I am curious what types of weights to use to add to your body while training? I have seen belts and vests. Is there a “best” method that you recommend? –Dennis (Colorado)
Hi Dennis, In adding weight for actual climbing (bouldering, system training, Treadwall), you want to add the weight as near to your center of mass as possible so that it doesn’t hinder climbing technique and the feel of proper movement. Consequently, a weight belt is the way to go. Buy one or two 10-pound weight belts with adjustable weights and you’ll be good to go. For pull-ups and hangboard training, which often requires higher weight loads, it’s better to use a 60-pound vest (with adjustable weights) or to hang weights (free weight plates, dumbbells, or Kettle bells) from the belay loop of your harness or from a dips belt. If training with more than 60 pounds this will be the only method that works. Regardless of the method, adding weight is a powerful training tool. Good luck!
I’ve had issues with tendinosis of the lateral epicondyle on my right arm. After taking 4 months off and then returning to climbing the condition returned. The pain is less intense than it once was but I’m getting numbness in the same place seemingly at random times. What does this numbness mean? How do I treat it? –Geordie (Canada)

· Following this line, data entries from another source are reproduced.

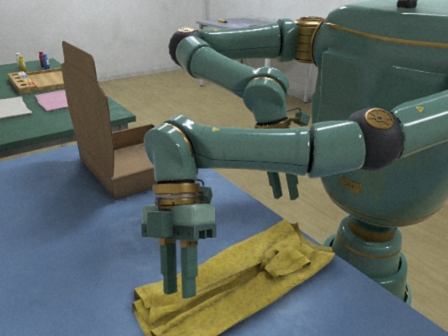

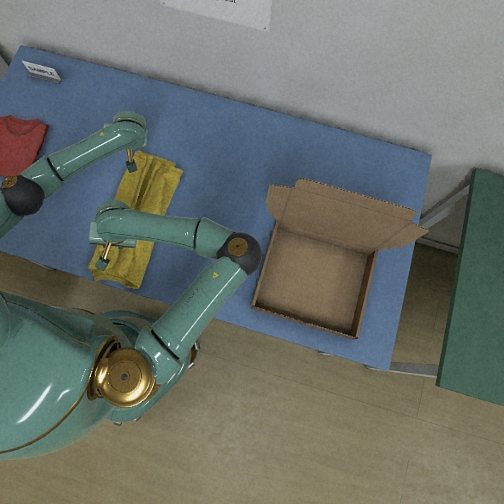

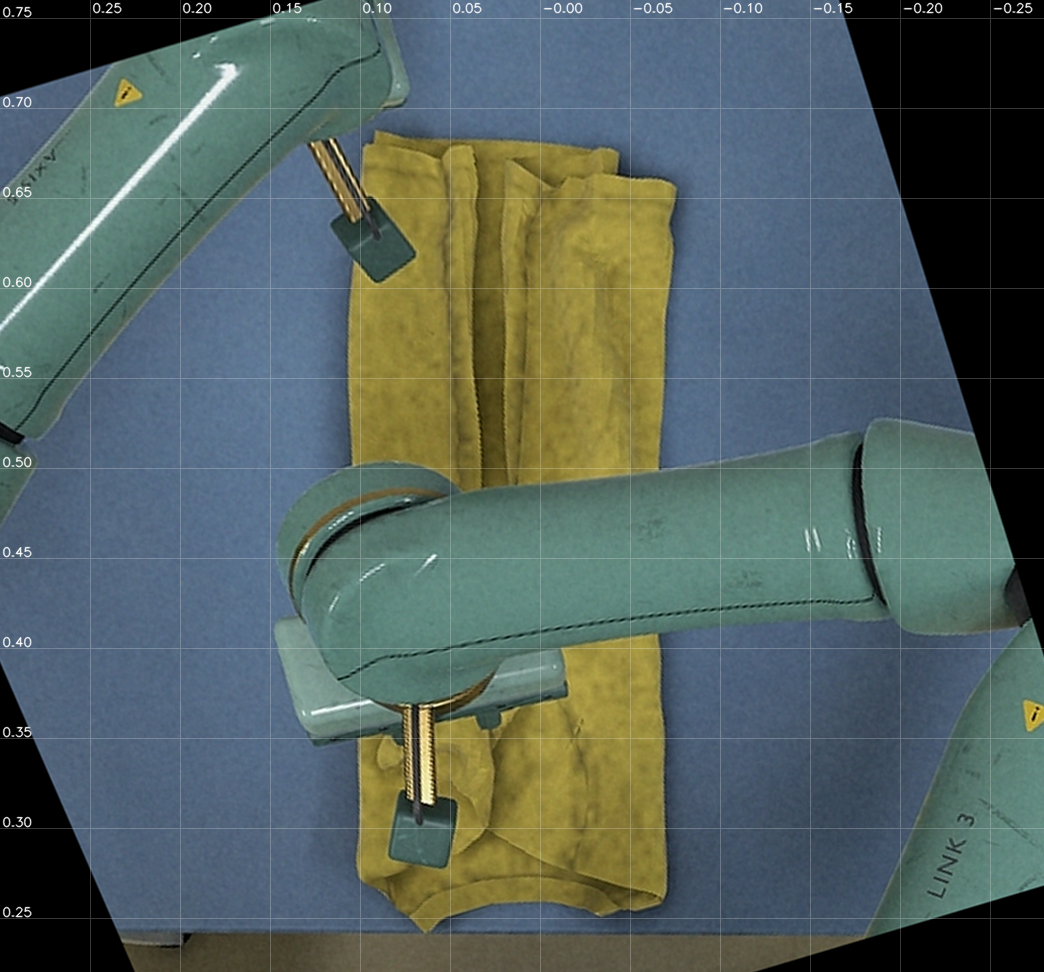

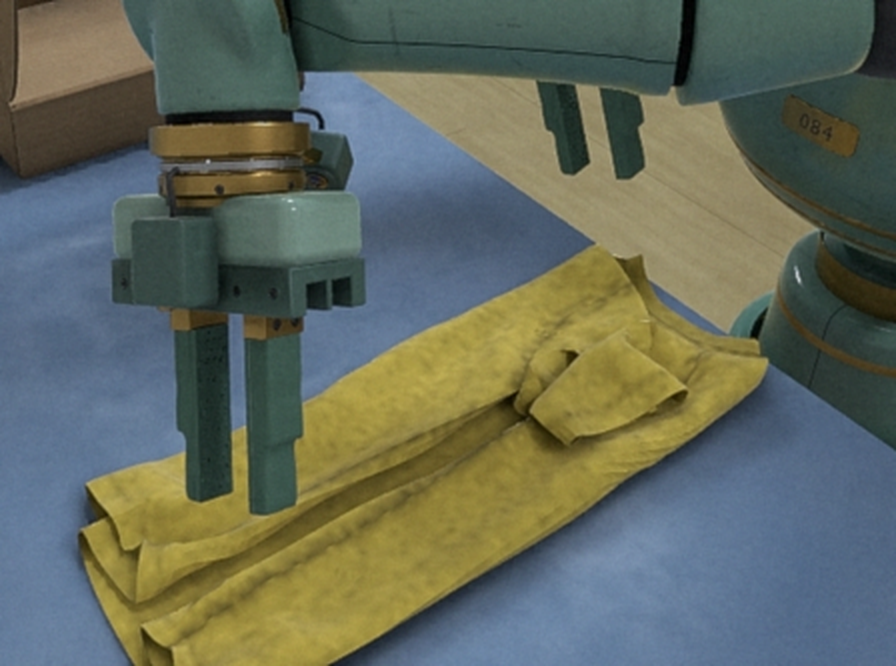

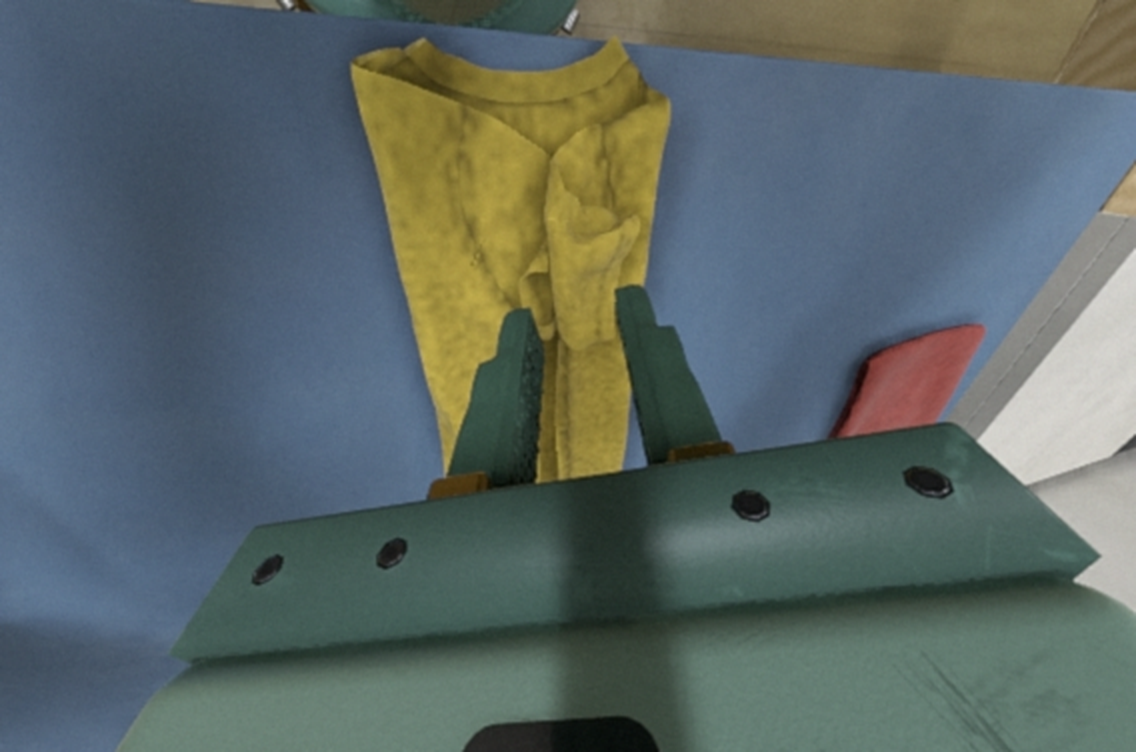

Hi Geordie, Sorry to hear about your situation—I get similar emails monthly, so it’s a somewhat common problem. The lateral tendinosis can be a pesky—stressed tissues place strain on the tendon and the muscle adhesions lose circulation and can atrophy and even effect nearby nerves. In your current condition, with reduced pain, that’s a step in the right direction, but I suspect there’s still healing to be done. Taking corrective measures—rather than just resting it more—is the key at this point. In terms of rehab, do lots of stretching of the finger/wrist extensors and, in terms of exercise, do the eccentric movement (lowering phase) of a dumbbell reverse wrist curl. Do two sets of 20 reps three days per week. Stretch the finger/wrist extensor muscles at least three times per day, every day. Also, I STRONGLY suggest you purchase an Armaid—this device is worth every penny of the $99. This device uniquely lets you attack the adhesions and problem muscle tissue in the extensors that are at the common root of your lateral elbow problems. Many people can completely “fix” themselves within a month or two of Armaid use, although I use it daily to aid post-workout recovery and as pre-hab. Fabulous device. Visit www.Armaid.com, and tell Terry I sent you. Good luck!
I’m looking for a training regime—for an hour or so, three days per week—that I can stick to after work. I’d like a bouldering type workout that will maximize my abilities when I hit the ropes at the crag. HELP! –Tam (Arizon)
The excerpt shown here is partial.